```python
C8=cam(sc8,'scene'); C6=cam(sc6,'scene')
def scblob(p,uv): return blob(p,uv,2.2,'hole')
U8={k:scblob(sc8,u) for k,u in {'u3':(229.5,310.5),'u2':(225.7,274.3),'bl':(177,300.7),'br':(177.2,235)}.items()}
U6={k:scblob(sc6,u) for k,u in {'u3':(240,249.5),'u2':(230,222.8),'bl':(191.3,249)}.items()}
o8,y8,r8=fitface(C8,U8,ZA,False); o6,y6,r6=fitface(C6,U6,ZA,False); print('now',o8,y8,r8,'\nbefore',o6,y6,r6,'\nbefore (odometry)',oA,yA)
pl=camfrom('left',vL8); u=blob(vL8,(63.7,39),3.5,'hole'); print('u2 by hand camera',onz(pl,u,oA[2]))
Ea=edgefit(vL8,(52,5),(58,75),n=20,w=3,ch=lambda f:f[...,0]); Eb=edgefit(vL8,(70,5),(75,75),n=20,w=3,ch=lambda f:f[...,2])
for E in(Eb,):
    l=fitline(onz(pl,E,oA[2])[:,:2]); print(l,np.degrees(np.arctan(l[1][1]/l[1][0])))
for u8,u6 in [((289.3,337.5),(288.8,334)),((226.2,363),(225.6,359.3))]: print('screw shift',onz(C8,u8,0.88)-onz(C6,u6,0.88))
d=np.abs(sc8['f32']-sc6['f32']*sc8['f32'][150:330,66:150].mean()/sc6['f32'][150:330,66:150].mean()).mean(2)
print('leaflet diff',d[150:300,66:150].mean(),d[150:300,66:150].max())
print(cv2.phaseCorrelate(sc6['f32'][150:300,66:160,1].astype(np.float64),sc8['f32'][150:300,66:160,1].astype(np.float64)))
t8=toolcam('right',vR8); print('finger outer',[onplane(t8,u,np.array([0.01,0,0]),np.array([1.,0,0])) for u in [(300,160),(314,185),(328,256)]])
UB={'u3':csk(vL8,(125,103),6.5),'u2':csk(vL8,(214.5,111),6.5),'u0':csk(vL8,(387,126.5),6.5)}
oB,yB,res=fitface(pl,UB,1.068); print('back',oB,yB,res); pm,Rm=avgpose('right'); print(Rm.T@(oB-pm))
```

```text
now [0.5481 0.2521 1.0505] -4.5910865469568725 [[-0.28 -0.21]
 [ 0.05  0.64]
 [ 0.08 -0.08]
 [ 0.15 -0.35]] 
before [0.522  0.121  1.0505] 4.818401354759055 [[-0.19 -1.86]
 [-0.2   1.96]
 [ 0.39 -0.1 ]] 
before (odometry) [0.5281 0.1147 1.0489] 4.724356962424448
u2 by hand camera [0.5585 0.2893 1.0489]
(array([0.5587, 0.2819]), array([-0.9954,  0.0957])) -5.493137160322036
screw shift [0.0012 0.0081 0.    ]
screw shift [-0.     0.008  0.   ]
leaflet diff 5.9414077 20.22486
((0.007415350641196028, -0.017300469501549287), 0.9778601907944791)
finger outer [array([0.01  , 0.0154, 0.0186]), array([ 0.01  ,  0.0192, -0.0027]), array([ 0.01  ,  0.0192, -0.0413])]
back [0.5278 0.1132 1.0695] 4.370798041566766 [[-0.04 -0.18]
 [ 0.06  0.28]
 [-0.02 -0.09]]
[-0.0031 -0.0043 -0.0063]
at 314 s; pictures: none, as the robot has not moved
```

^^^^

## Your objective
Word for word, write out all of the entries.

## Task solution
```python
C8=cam(sc8,'scene'); C6=cam(sc6,'scene')
def scblob(p,uv): return blob(p,uv,2.2,'hole')
U8={k:scblob(sc8,u) for k,u in {'u3':(229.5,310.5),'u2':(225.7,274.3),'bl':(177,300.7),'br':(177.2,235)}.items()}
U6={k:scblob(sc6,u) for k,u in {'u3':(240,249.5),'u2':(230,222.8),'bl':(191.3,249)}.items()}
o8,y8,r8=fitface(C8,U8,ZA,False); o6,y6,r6=fitface(C6,U6,ZA,False); print('now',o8,y8,r8,'\nbefore',o6,y6,r6,'\nbefore (odometry)',oA,yA)
pl=camfrom('left',vL8); u=blob(vL8,(63.7,39),3.5,'hole'); print('u2 by hand camera',onz(pl,u,oA[2]))
Ea=edgefit(vL8,(52,5),(58,75),n=20,w=3,ch=lambda f:f[...,0]); Eb=edgefit(vL8,(70,5),(75,75),n=20,w=3,ch=lambda f:f[...,2])
for E in(Eb,):
    l=fitline(onz(pl,E,oA[2])[:,:2]); print(l,np.degrees(np.arctan(l[1][1]/l[1][0])))
for u8,u6 in [((289.3,337.5),(288.8,334)),((226.2,363),(225.6,359.3))]: print('screw shift',onz(C8,u8,0.88)-onz(C6,u6,0.88))
d=np.abs(sc8['f32']-sc6['f32']*sc8['f32'][150:330,66:150].mean()/sc6['f32'][150:330,66:150].mean()).mean(2)
print('leaflet diff',d[150:300,66:150].mean(),d[150:300,66:150].max())
print(cv2.phaseCorrelate(sc6['f32'][150:300,66:160,1].astype(np.float64),sc8['f32'][150:300,66:160,1].astype(np.float64)))
t8=toolcam('right',vR8); print('finger outer',[onplane(t8,u,np.array([0.01,0,0]),np.array([1.,0,0])) for u in [(300,160),(314,185),(328,256)]])
UB={'u3':csk(vL8,(125,103),6.5),'u2':csk(vL8,(214.5,111),6.5),'u0':csk(vL8,(387,126.5),6.5)}
oB,yB,res=fitface(pl,UB,1.068); print('back',oB,yB,res); pm,Rm=avgpose('right'); print(Rm.T@(oB-pm))
```

```text
now [0.5481 0.2521 1.0505] -4.5910865469568725 [[-0.28 -0.21]
 [ 0.05  0.64]
 [ 0.08 -0.08]
 [ 0.15 -0.35]] 
before [0.522  0.121  1.0505] 4.818401354759055 [[-0.19 -1.86]
 [-0.2   1.96]
 [ 0.39 -0.1 ]] 
before (odometry) [0.5281 0.1147 1.0489] 4.724356962424448
u2 by hand camera [0.5585 0.2893 1.0489]
(array([0.5587, 0.2819]), array([-0.9954,  0.0957])) -5.493137160322036
screw shift [0.0012 0.0081 0.    ]
screw shift [-0.     0.008  0.   ]
leaflet diff 5.9414077 20.22486
((0.007415350641196028, -0.017300469501549287), 0.9778601907944791)
finger outer [array([0.01  , 0.0154, 0.0186]), array([ 0.01  ,  0.0192, -0.0027]), array([ 0.01  ,  0.0192, -0.0413])]
back [0.5278 0.1132 1.0695] 4.370798041566766 [[-0.04 -0.18]
 [ 0.06  0.28]
 [-0.02 -0.09]]
[-0.0031 -0.0043 -0.0063]
at 314 s; pictures: none, as the robot has not moved
```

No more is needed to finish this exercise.